Business forecasters at the University of California, Los Angeles (UCLA) say the economic impact of the last week's terrorist attacks will probably be minor. The economists say disruptions in air transit and a possible rise in oil prices pose a more serious threat to the U.S. economy.
UCLA economist Christopher Thornberg says the terrorist attacks had a major political impact, but little financial effect on U.S. business. He said, "They have changed the focus of our government. We went from looking internally to looking externally again. They've obviously had a huge human toll, the suffering and the loss suffered by so many people. But the economic impact is really negligible." Mr. Thornberg and his colleagues looked at natural disasters that caused damage comparable to the damage in New York.
Economist Edward Leamer says the economic impact of those natural disasters was limited. "For example," he said, "Hurricane Andrew did $40 billion worth of damage [in 1992] to the state of Florida. That affected earnings in the quarter in which it occurred, but by the next quarter, the state of Florida was fully recovered in terms of their earnings and gross state product."
Another natural disaster, California's Northridge earthquake, caused $23 billion damage in 1994; but the economist says California also recovered in just one quarter.

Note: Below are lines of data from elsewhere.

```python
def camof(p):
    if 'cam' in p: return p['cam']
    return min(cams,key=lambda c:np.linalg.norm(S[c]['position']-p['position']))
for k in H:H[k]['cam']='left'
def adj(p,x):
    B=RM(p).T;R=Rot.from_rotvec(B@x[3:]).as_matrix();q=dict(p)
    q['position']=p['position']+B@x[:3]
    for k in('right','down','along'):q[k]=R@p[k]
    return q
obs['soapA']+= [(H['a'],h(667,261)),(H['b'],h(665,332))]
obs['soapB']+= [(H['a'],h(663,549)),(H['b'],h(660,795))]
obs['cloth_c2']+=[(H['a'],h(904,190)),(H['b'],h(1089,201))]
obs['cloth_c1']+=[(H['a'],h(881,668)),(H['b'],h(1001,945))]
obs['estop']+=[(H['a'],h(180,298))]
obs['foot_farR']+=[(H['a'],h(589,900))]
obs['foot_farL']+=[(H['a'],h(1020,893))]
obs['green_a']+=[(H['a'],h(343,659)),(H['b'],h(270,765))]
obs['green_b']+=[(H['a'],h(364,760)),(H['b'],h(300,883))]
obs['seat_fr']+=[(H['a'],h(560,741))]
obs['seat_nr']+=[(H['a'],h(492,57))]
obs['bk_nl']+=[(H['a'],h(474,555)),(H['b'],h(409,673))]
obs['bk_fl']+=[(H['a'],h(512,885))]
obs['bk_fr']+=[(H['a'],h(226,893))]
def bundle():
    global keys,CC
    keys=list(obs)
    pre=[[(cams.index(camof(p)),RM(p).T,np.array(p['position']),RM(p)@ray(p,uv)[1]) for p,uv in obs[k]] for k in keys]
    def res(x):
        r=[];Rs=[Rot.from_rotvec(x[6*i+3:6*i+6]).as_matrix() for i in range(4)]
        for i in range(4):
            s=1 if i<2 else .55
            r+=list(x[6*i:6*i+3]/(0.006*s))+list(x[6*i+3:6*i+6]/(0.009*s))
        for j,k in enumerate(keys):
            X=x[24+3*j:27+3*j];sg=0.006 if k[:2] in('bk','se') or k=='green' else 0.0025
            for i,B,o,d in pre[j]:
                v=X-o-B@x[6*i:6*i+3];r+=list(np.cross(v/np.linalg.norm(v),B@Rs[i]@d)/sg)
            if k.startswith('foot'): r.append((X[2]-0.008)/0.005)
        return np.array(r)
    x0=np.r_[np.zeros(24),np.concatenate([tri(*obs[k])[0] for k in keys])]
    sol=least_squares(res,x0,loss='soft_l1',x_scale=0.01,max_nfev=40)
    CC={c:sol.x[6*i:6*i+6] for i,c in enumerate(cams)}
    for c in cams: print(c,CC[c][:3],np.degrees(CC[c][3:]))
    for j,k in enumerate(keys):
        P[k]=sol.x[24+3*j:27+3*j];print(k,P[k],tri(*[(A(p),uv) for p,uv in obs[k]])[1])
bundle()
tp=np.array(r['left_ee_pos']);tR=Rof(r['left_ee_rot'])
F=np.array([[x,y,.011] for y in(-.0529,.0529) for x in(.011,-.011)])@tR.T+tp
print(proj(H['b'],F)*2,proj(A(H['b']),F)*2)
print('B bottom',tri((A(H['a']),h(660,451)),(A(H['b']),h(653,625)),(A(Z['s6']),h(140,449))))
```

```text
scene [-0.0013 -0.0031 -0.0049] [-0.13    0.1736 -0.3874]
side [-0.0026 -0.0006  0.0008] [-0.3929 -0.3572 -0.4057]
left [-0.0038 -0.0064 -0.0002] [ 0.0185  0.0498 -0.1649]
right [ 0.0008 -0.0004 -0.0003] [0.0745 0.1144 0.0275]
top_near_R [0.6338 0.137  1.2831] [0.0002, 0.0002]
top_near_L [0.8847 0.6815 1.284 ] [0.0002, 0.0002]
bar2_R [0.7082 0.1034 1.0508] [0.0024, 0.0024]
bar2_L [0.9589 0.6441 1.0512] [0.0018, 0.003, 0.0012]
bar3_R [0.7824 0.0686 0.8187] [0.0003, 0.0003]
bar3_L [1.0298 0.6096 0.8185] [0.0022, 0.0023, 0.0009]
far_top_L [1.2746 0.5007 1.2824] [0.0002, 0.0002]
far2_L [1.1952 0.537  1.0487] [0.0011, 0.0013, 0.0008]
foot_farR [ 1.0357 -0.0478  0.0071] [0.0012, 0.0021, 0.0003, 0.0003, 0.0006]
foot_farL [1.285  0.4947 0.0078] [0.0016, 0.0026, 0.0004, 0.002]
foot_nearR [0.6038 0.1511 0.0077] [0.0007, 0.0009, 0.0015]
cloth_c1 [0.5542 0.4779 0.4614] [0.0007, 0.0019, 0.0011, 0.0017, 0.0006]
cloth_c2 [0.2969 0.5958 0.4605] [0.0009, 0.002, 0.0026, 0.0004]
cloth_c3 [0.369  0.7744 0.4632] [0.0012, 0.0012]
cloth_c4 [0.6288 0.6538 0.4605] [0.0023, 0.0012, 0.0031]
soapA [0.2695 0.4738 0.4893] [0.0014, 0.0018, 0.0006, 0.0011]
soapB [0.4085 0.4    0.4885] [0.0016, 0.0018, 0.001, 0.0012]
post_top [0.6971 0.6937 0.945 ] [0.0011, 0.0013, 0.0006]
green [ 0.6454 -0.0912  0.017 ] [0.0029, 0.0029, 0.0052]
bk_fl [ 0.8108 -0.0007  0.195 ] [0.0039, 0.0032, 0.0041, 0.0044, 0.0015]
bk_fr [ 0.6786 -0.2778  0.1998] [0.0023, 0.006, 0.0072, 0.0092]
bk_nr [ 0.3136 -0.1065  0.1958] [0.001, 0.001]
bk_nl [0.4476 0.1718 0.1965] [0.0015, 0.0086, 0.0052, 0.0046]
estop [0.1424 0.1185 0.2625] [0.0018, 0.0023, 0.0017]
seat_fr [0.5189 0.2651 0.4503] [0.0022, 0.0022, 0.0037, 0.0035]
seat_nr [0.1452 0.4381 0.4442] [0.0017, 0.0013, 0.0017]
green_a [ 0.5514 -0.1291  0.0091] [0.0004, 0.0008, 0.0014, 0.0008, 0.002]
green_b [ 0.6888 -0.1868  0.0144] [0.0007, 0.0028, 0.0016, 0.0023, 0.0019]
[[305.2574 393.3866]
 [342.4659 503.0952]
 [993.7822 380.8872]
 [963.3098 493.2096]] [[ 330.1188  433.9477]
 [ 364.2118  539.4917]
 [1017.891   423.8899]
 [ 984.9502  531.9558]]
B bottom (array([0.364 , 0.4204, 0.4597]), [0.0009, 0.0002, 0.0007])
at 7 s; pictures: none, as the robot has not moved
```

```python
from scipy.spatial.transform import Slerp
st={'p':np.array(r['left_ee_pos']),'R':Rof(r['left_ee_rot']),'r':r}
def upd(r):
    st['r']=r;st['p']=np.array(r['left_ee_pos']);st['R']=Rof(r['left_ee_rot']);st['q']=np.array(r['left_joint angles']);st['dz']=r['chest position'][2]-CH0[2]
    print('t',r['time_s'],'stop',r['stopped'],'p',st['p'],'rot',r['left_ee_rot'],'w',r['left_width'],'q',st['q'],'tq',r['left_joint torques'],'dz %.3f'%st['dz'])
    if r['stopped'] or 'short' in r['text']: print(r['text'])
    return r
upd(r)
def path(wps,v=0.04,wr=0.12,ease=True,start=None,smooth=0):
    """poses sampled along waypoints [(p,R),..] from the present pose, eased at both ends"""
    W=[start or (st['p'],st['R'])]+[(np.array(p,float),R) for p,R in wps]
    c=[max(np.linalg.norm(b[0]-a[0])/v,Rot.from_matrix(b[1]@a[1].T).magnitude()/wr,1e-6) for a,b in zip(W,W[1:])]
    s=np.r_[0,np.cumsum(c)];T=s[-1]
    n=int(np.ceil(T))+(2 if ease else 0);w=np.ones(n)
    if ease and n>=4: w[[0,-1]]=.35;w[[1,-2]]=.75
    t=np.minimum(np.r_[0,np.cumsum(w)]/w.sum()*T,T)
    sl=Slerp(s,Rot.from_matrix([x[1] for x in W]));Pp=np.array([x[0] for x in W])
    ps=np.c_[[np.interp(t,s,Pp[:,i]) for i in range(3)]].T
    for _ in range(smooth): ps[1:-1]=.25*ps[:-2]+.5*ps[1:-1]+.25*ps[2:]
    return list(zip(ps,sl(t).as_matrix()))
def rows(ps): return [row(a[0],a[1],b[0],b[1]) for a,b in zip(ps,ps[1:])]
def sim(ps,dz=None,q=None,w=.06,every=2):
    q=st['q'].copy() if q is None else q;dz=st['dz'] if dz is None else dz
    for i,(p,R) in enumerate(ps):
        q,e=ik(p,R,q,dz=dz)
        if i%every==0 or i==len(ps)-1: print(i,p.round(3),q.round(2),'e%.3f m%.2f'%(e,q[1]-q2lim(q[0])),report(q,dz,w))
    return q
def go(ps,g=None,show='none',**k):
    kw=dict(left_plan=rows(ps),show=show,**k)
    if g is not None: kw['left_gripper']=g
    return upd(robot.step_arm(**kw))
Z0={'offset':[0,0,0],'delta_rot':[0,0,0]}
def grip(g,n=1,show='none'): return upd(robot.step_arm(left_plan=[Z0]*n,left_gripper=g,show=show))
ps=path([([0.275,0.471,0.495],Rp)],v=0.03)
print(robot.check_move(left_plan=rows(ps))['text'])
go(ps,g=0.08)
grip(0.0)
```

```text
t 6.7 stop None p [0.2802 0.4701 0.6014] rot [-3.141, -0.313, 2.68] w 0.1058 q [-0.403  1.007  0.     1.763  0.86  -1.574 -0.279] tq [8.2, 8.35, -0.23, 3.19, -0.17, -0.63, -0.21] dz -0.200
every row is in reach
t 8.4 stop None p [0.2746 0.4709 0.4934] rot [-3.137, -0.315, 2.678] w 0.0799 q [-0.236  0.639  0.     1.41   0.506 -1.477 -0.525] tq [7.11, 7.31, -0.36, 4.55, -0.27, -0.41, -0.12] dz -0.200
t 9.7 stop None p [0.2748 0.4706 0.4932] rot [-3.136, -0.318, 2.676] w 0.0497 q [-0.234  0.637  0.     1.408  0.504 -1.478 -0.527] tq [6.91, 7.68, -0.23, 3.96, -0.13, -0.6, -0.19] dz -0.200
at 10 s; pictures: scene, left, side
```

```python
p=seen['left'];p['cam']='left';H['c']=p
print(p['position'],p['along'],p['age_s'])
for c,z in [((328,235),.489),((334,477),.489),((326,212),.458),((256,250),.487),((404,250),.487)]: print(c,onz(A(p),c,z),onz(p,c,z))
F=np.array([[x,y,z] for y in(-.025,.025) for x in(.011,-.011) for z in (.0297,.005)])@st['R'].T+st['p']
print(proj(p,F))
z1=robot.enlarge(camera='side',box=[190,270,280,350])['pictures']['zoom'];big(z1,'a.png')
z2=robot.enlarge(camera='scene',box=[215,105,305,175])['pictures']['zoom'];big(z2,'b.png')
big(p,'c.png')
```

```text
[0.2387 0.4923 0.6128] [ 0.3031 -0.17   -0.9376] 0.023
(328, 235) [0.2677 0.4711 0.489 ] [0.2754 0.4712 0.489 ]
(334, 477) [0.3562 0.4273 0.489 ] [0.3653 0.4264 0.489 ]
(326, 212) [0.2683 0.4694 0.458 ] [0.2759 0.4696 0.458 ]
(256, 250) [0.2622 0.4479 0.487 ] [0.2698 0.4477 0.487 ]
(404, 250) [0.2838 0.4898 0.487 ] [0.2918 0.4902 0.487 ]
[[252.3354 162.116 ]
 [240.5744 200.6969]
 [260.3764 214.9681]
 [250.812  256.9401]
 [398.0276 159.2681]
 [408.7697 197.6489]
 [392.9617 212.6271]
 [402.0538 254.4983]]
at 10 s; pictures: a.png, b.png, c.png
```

The devastation in New York and Washington was not caused by acts of nature. The damage was the result of terrorist attacks, and U.S. officials have called them acts of war. With the nation preparing for war, some economists worry U.S. consumer confidence could be shaken.
Economist Edward Leamer believes consumers are not that fragile. Moreover, he insists that recessions are not caused by fluctuations in consumer confidence but by cutbacks in business investment in the wake of declining profits.
He notes the United States is in an economic downturn based on the recent decline of the high-tech sector. He says the downturn was expected and should only last two quarters.
But he warns that excessive restrictions on air transport would have a long-lasting effect on the U.S. economy. Mr. Leamer said, "We cannot let the systems for delivering parts fundamentally affect our supply chains and cause idled work because we can't get parts to the right places, and we can't interrupt business travel."
The UCLA economists say possible disruptions in the oil supply could also cause a prolonged recession. The forecasters say higher oil prices combined with restrictions on air transit would raise the cost of doing business and could lead to a serious downturn in the U.S. economy. But they say the damage done in last week's terrorist attacks is not in itself enough to cause a recession.